Figure 15 shows the change of the universal multifractal parameter H, C1,\({\text{ and }}\alpha\) in each month from June 2016 to May 2017. Firstly, the monthly change for these three parameters indicates the seasonal variability of the multifractal pattern for GHI. The monthly mean of H over the one year is lower than 0.5 (anti-persistent), except the month May whose H is bigger than 0.5 (persistent). α [1, 2] during July 2016 to April 2017 indicates that GHI of those months are multifractal with Levy generators and unbounded singularities. The monthly C1 values are quite small in May, June and December which are inter-season months, normally they are more intermittent, but here they are more homogeneous for GHI than other months.

Figure 15
figure 15

Universal multifractal parameter H, C1,\({\text{ and }}\alpha\) in each month from June 2016 to May 2017.

Conclusion and discussion

The arbitrary order Hilbert spectral analyses which is the combination of the Empirical Mode Decomposition and Hilbert spectral analysis (EMD + HSA) are applied to study the intermittency and multifractality of GHI over Reunion Island in this paper.

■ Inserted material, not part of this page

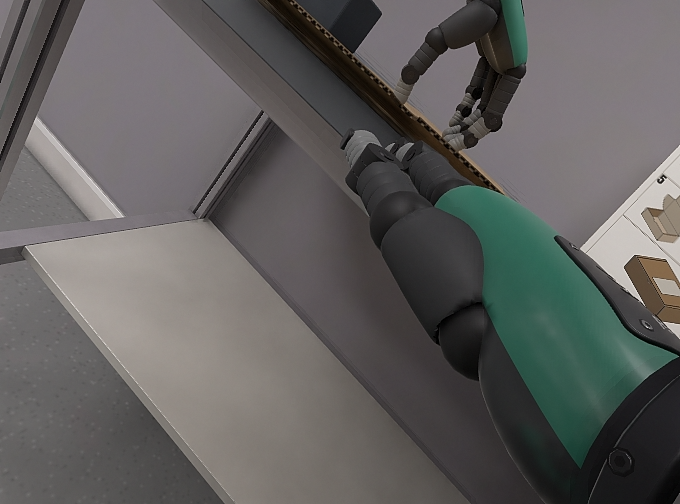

The scaling exponents \(\xi \left( q \right)\) is estimated through the arbitrary order Hilbert spectral analyses and three parameters (H, C1,\({ }\alpha\)) are taken to study the multifractal process of the GHI. One available second sampling rate of 1-year GHI records (one observation per second) are used to achieve the multifractal analysis.

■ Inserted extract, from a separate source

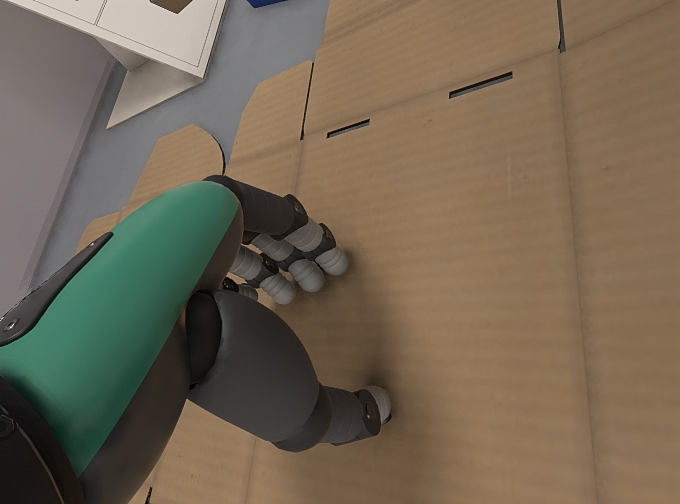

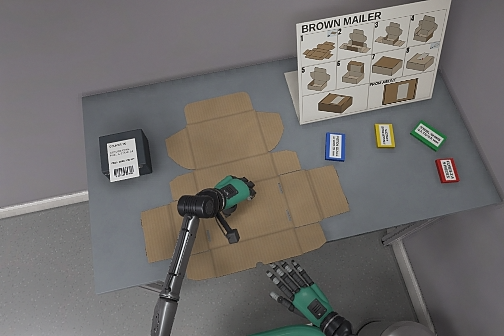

The GHI during the day time (7–17 h) sampling on second at one station Moufia from June 2016 to May 2017 are applied to obtain the generalized scaling exponent and log-stable model parameters. The multifractal processes could be found in the sub-daily and daily fluctuations. A power law behavior with a spectral exponent β = 1.68 close to the Kolmogorov spectrum is detected through Fourier spectrum analysis in this GHI time series, which also indicates that the sub-daily fluctuations of GHI are nonstationary. The scaling exponent ζ(q) is then estimated by the arbitrary order Hilbert spectral analysis and the multifractal properties is detected. The log-stable model parameters \(H,{ }C_{1}\) and \(\alpha\) characterize the concavity of the scaling exponent ζ(q) for analyzing the intermittency of GHI. H-the Hurst parameter defines the degree of smoothness or roughness of the field; secondly, C1 measures the inhomogeneity mean or the mean intermittency characterizing the sparseness of the field and thirdly, and the multifractal Lévy parameter α measures the degree of multifractality. The classification method is applied to the daily GHI for analyzing the distribution of the daily intermittency process and five classes with GHI and Kb are obtained. The multifractal parameters (H, C1,\({ }\alpha\)) then are classified into these five classes which present the variability of intermittency for each type of weather and thus the range value of (H, C1,\({ }\alpha\)). The monthly distribution of the multifractal parameters (H, C1,\({ }\alpha\)) also indicate the seasonal variability of daily GHI.

Calif et al.18 studied the intermittency of global solar radiation over one year at Guadeloupean Archipelago. Several multifractal analysis methods, including multifractal detrended fluctuation analysis, wavelet leader, structure functions, arbitrary order Hilbert spectral analysis, have been applied to global solar radiation sequences in their paper. In this paper, just the newer approach—the arbitrary order Hilbert spectral analysis has been used to present the multifractal parameters (H, C1,\({ }\alpha\)), which give the similar characterization of intermittency of solar radiation sequences. Different to Calif et al.18, the classification method is applied to the multifractal parameters (H, C1,\({ }\alpha\)) according to the clear sky index of global solar radiation, which can present the different weather condition based on the range value of multifractal parameters. Beside of the daily variability analysis as Calif et al.18, the sub-daily and seasonal variability analysis of daily multifractal pattern are also discussed in this paper. Thus, the arbitrary order Hilbert spectral analysis combined with the classification method not only provides a way to analyze the intermittency and variability of the solar radiation, but also can serve as a new method to give predictors describing intermittency for the solar radiation forecast.